On the other hand, DTG printers are constantly evolving as digital printing technology steadily improves. New machines released today, considered cutting-edge now, would soon be exceeded by newer ones introduced not long after. As such, the utility of these DTG printers and their resale value will only become less appealing over time. In many cases, used DTG printers will sell for 50 percent of their original price, a steep drop from the costly initial investment it took to acquire them in the first place.
Knowing what to buy ensures you have sufficient capital for other business expenses and the necessary equipment to significantly contribute to your overall operations for a very long time.
Reliability of New Equipment
Where possible, you’d much rather purchase a new piece of equipment than an older one, even if the latter is going for cheap. Not only is it a matter of equipment becoming obsolete, but you also want equipment that works reliably for a long time. New equipment generally provides peace of mind since they’re brand new, but you also get warranty coverage for anything that might occur in the first few weeks or months of owning it.
Tax Incentives, Too
Buying equipment also entitles you to certain tax incentives. Section 179 of the US Internal Revenue Code does allow a business to take an immediate deduction for business expenses for acquiring “depreciable assets” such as equipment and software. This provides much-needed tax relief for startups looking to acquire the needed equipment to get their business going, so long as the purchased equipment meets Section 179’s stipulations.
Again, be sure to speak to a professional tax consultant first to get an idea of what tax incentives you may be eligible for.

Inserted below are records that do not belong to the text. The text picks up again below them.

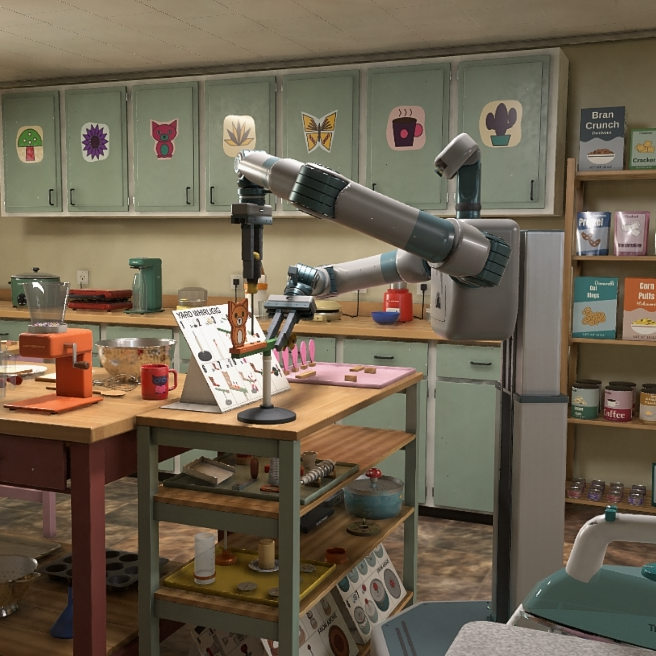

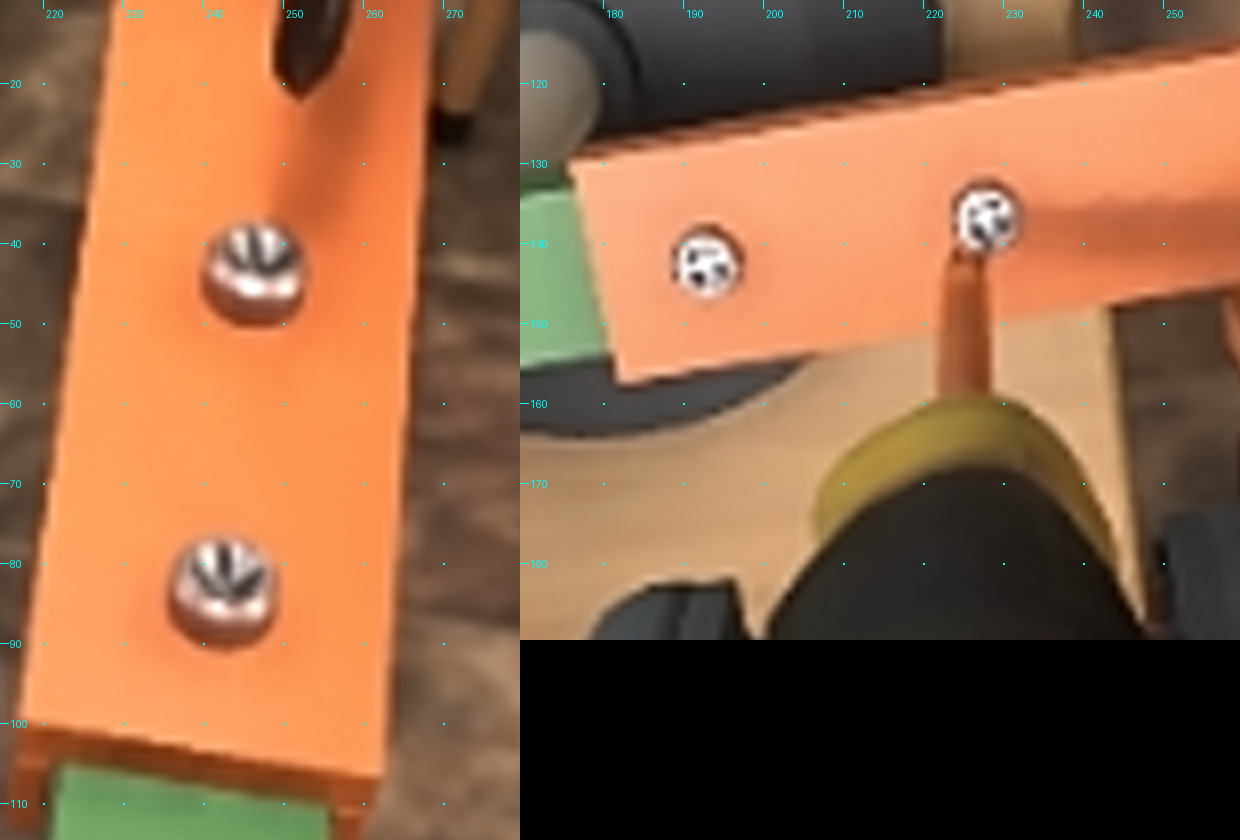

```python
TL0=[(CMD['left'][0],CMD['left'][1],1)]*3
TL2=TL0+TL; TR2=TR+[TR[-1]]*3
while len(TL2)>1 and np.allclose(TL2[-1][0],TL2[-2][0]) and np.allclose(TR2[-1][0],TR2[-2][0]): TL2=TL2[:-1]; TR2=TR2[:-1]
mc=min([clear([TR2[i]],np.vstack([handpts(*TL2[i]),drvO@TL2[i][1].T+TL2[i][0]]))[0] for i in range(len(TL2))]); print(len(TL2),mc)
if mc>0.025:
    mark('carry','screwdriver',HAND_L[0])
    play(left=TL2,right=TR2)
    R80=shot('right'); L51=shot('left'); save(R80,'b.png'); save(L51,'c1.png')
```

The Disadvantages of Buying Equipment
High Upfront Costs
Spending tens of thousands of dollars on equipment is a big, expensive decision. That expense could take a hefty toll on your overall cash flow if you didn’t account for it ahead of time. On top of that, this amount could have been invested in other needs for the company, such as future growth or marketing plans.
Obsolescence
As mentioned earlier, you don’t want to be caught buying equipment that’s rendered obsolete within a few months of a newer equipment’s introduction. If it can do what your equipment does but more efficiently or with better results, you’re operating at a productivity loss.
Diminished Resale Value
Once you’ve bought the equipment and no longer want or need it, selling it requires you to reduce its price significantly from its original retail price.

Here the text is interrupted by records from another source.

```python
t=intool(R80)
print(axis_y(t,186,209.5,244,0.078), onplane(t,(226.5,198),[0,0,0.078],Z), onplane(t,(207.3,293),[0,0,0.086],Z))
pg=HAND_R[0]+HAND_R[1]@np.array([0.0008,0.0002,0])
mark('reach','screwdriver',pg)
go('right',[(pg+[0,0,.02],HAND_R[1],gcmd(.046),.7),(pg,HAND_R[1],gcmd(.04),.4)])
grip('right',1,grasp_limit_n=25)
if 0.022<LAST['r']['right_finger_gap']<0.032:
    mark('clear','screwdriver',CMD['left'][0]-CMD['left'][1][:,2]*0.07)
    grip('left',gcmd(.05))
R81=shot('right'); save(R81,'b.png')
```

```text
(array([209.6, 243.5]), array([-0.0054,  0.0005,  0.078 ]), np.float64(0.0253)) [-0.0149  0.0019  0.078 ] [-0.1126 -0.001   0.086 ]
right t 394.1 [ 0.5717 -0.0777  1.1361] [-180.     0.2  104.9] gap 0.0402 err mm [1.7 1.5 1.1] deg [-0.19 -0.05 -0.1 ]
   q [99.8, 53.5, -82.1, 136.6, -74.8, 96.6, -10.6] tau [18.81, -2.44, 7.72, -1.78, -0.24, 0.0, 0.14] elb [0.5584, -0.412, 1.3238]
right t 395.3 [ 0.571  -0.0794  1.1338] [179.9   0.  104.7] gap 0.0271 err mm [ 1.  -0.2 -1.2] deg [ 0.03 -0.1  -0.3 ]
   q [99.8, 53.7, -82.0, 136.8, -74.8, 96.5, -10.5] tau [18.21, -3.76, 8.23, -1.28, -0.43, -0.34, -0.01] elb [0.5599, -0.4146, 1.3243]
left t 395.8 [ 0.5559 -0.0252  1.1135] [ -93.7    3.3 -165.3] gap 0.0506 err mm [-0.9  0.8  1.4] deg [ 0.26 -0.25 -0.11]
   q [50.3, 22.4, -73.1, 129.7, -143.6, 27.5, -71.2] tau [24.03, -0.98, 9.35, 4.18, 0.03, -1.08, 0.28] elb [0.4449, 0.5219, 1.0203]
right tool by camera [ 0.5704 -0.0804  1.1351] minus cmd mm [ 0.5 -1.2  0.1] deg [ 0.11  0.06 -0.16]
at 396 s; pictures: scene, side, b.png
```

Unexpected Maintenance Requirements
Regular maintenance helps keep your equipment running smoothly for a long time, but there will be occasions when the equipment may need unexpected repairs. In such instances, that means having to sit through downtime where you’re not printing anything. Every minute of downtime can be costly in the long run; the longer a problem remains unsolved, the longer it takes to fulfill customer orders.
Conclusion
Leasing and buying offer a fair share of pros and cons you’ll need to consider before deciding on your acquisitions. For many shops, leasing is the most cost-effective way to acquire new equipment, enabling them to print garments and ensure steady profits over time. For established businesses, buying is the better option to own printing equipment and take control over how they’re used and maintained.
Making any kind of acquisition requires a great deal of thought put into it. Be sure to conduct all the research you need to know whether a lease or a purchase would be the best course of action required for your print shop. Make a point to factor in your overall cash flow position so that you don’t put yourself in a tight financial position from an unwise acquisition.